Posted: Nov 13, 2012 8:00 AM
Headaches can be extremely frustrating and sometimes debilitating for teens. Clues to the underlying causes often lie in your teen's daily habits of eating, sleeping and exercising. By keeping a headache diary, you'll be on your way to unraveling the mystery.

It's estimated that 20-30 percent of teens suffer from recurrent headaches. They can be altogether annoying and sometimes debilitating for an active teen trying to juggle their full schedules of school and extracurricular activities.

Half of these headaches are of the tension type — meaning they are of the constricting/dull/aching variety that puts pressure on the front and sides of the head. The other half are migraines that are more severe and are described as pounding/throbbing and are typically associated with other symptoms, such as: auras, nausea and/or vomiting.

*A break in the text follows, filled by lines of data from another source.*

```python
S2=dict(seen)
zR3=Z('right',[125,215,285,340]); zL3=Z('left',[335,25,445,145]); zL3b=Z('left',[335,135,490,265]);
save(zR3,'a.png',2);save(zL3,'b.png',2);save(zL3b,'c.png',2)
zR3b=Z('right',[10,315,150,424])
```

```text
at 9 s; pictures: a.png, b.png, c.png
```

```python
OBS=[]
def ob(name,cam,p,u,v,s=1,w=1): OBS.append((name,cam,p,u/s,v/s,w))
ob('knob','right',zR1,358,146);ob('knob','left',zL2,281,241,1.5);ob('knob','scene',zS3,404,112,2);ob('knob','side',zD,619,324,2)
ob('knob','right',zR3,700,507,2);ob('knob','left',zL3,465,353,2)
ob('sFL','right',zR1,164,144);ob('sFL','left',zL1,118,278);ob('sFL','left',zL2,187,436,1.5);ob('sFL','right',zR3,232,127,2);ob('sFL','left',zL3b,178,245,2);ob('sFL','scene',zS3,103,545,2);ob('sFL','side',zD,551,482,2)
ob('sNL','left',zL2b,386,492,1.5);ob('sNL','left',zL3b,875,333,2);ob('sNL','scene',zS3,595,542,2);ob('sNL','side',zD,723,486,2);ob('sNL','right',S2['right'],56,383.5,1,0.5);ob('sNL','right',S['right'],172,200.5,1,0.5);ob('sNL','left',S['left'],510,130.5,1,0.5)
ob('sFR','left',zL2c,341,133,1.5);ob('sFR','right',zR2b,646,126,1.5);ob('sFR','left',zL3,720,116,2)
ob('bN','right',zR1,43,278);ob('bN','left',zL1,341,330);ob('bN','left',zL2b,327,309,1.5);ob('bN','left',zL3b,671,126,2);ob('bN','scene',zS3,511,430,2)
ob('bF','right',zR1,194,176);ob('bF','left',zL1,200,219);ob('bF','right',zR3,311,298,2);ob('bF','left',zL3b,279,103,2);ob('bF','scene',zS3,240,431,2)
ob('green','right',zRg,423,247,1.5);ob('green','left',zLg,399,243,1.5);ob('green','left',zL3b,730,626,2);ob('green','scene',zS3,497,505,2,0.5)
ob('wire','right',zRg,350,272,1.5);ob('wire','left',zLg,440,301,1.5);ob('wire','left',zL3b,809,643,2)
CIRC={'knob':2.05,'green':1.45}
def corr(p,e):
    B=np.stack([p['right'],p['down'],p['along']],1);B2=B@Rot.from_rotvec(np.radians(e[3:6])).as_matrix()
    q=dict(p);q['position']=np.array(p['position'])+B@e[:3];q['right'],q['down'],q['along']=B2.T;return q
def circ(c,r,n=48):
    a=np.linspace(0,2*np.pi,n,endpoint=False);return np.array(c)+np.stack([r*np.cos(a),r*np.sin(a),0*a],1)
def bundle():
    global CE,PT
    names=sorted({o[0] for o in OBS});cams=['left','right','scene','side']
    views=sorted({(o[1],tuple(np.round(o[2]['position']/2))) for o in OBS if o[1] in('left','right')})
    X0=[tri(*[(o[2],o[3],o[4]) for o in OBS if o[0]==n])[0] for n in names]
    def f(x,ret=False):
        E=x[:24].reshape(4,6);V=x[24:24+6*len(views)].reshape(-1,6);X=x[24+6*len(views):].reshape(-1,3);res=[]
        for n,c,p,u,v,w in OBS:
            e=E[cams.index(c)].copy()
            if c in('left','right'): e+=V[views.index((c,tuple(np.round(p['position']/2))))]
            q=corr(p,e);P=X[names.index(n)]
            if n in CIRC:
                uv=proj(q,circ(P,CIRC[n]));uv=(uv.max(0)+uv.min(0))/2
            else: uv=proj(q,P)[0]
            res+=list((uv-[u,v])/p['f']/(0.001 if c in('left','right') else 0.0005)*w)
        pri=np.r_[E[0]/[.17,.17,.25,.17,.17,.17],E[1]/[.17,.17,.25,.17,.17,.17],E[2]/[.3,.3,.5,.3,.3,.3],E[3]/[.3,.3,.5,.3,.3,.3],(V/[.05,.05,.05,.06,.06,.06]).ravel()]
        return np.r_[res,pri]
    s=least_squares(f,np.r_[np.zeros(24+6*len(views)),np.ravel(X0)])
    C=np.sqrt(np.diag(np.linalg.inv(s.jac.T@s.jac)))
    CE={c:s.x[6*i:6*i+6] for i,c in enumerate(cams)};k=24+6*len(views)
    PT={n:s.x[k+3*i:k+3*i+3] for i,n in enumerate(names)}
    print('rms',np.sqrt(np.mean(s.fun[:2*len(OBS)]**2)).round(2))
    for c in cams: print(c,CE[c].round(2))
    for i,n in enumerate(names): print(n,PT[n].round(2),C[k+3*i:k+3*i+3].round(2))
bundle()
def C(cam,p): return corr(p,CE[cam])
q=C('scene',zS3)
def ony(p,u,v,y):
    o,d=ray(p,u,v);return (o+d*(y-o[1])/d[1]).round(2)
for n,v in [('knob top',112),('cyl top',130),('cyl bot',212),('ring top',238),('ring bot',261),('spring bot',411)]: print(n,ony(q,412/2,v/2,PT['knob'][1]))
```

In both cases, there are notable triggers that, once identified, can help adolescents avoid these frustrating headaches and welcome more headache free days.

Common headache triggers

  • Sleep deprivation: Remember teens need 8.5-9.5 hours per night. With their natural inclination to stay up later and sleep in, missed sleep is a frequent headache trigger.
  • Dehydration: I see this a lot too. Teens forget to drink water throughout their busy day.
  • Too much screen time: With computers, iPads, and iPhones taking over our teens' media landscape — staring into a blue screen can trigger headaches. Not to mention the flashing lights and loud sounds of video games.
  • Stress: Both emotional and physical stressors take their toll on teens. Make sure you remind them to have some downtime during the day. They need it.
  • Vision problems: Something as simple as being near-sighted can cause headaches. Have your teen's vision tested if you're concerned about this.
  • Skipped meals: Adolescents are notorious for going all day without eating. They come home from school ravenous and wonder why their head is pounding. Encourage them to eat breakfast and bring along some healthy snacks to school.
  • Alcohol/tobacco/caffeine: When it comes to these big three, what you put in your body does matter. Too much caffeine (either in the form of coffee or caffeinated energy drinks) can trigger headaches. As can smoking and drinking alcohol.
  • For girls: Changes in hormones during menstruation can also trigger headaches.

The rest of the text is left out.